In 2007, ALS TDI changed its name to ALS TDI from ALS Therapy Development Foundation (ALS TDF) corresponding with a major grant and research partnership with the MDA's Augie's Quest. ALS TDI was founded in 1999 by James Heywood, Robert Bonazoli, and Melinda Marsh Heywood after James' brother, Stephen Heywood, was diagnosed with the disease. Dr. Tennore Ramesh joined ALS-TDF when his sister in law was diagnosed with ALS and set up the research facility and served as chief scientific officer from inception until 2003.[1] James Heywood served as the d'Arbeloff Founding Director and CEO of the Institute from 1999–2007, when he joined the board. Following Heywood's move to the Board, Sean F. Scott was named the Institute's President. Sean's family has a history of ALS caused by an inherited form of the neurodegenerative disease. Mr. Nieto, a fitness pioneer and ALS patient himself, worked with Sean and MDA VP of Translational Research, Sharon Hesterlee, to bring together the MDA and ALS TDI in 2007. Today, the Institute is run by Steven Perrin, Ph.D., a genomic expert with more than 15 years of experience in the biotech and pharma industries.

Perrin leads a team of more than 30 industry trained scientists and technicians that conduct research in the Institute's 16,000-square-foot (1,500 m2) facility in biotech rich Cambridge, Mass. Several additional organizations are in the process of mimicking the ALS TDI model, including the Scleroderma Foundation, the Myelin Repair Foundation, Autism Speaks, Michael J. Fox Foundation, and CHDI, an organization searching for medicines to treat Huntington's disease.[2] The Institute has raised and spent nearly $60 million on research into effective treatments for ALS and published several works that have helped to further the field of neurodegenerative research, including:

Design, Power and Interpretation of Studies in the Standard Murine Model of ALS (Scott, et al., ALS Volume 9(1):4-15, 2008)[3]

From Transcriptome Analysis to Therapeutic Anti-CD40L Treatment in the SOD1 Model of Amytrophic Lateral Sclerosis (Lincecum, et al., Nature Genetics, Volume 42, May 2010)[4]

ALS, also known as Lou Gehrig’s disease, is a neurodegenerative disorder that paralyzes the body but leaves the mind intact.
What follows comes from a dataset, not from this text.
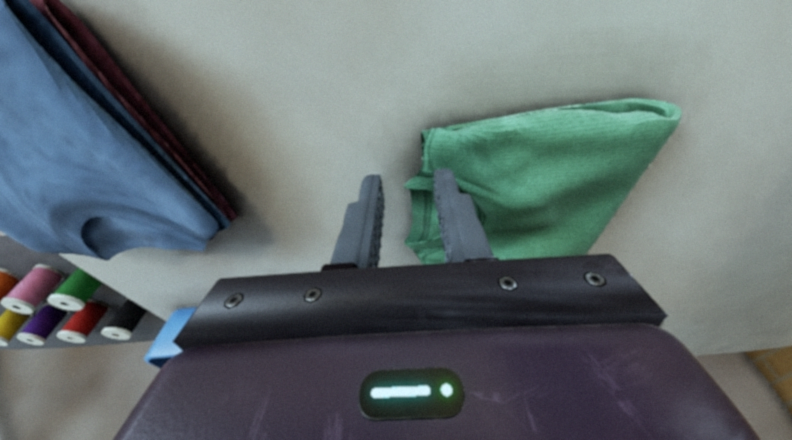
ALS is not rare; 350,000 patients have it worldwide. Patients live on average two-to-five years following diagnosis. There is no cure and no effective treatment.
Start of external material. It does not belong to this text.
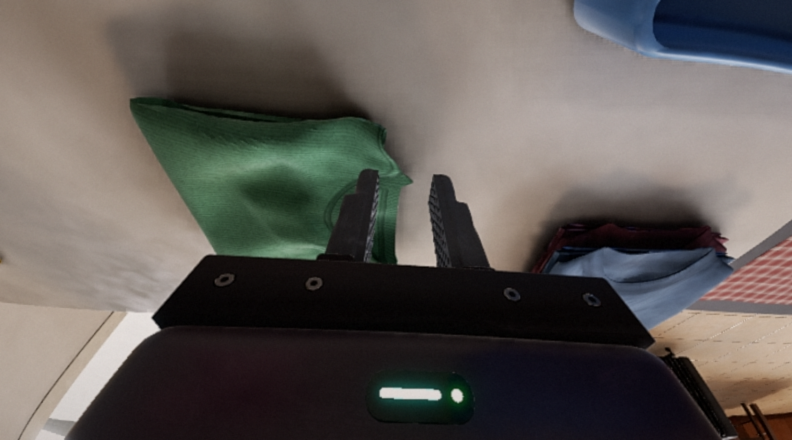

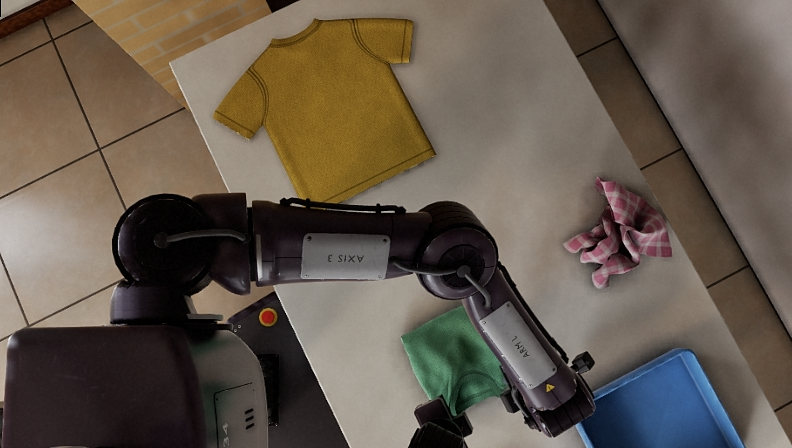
ALS TDI practices open-source science[citation needed] and maintains a patient and research-focused discussion forum. Some of the Institute's funding comes from grassroots fundraising events organized by ALS patients, their families and supporters.

The Institute, and the story of its origins were captured by the award-winning documentary "So Much So Fast".


ALS TDI has performed independent validation of previously published pre-clinical efficacy studies in the mutant SOD1 G93A mouse model. Using large cohorts and rigorous trial design, ALS TDI demonstrated that several promising pre-clinical compounds such as minocycline and creatine, which showed dramatic effects in high profile publications, could not be independently reproduced.

However, many ALS researchers have raised questions about the utility and predictive power of the SOD1 G93A familial ALS mouse model for understanding and finding drugs to treat sporadic ALS in humans. A critical issue is whether the pathogenesis of the SOD1 G93A mutation (one of 120 in the SOD1 gene) is idosyncratic and further, whether pathogenesis caused by familial ALS SOD1 mutations (<4% of cases) is similar to sporadic ALS (>90% of cases). Critically, no pre-clinical compound, even those validated by ALS TDI, have actually proved beneficial even in early stage clinical trials.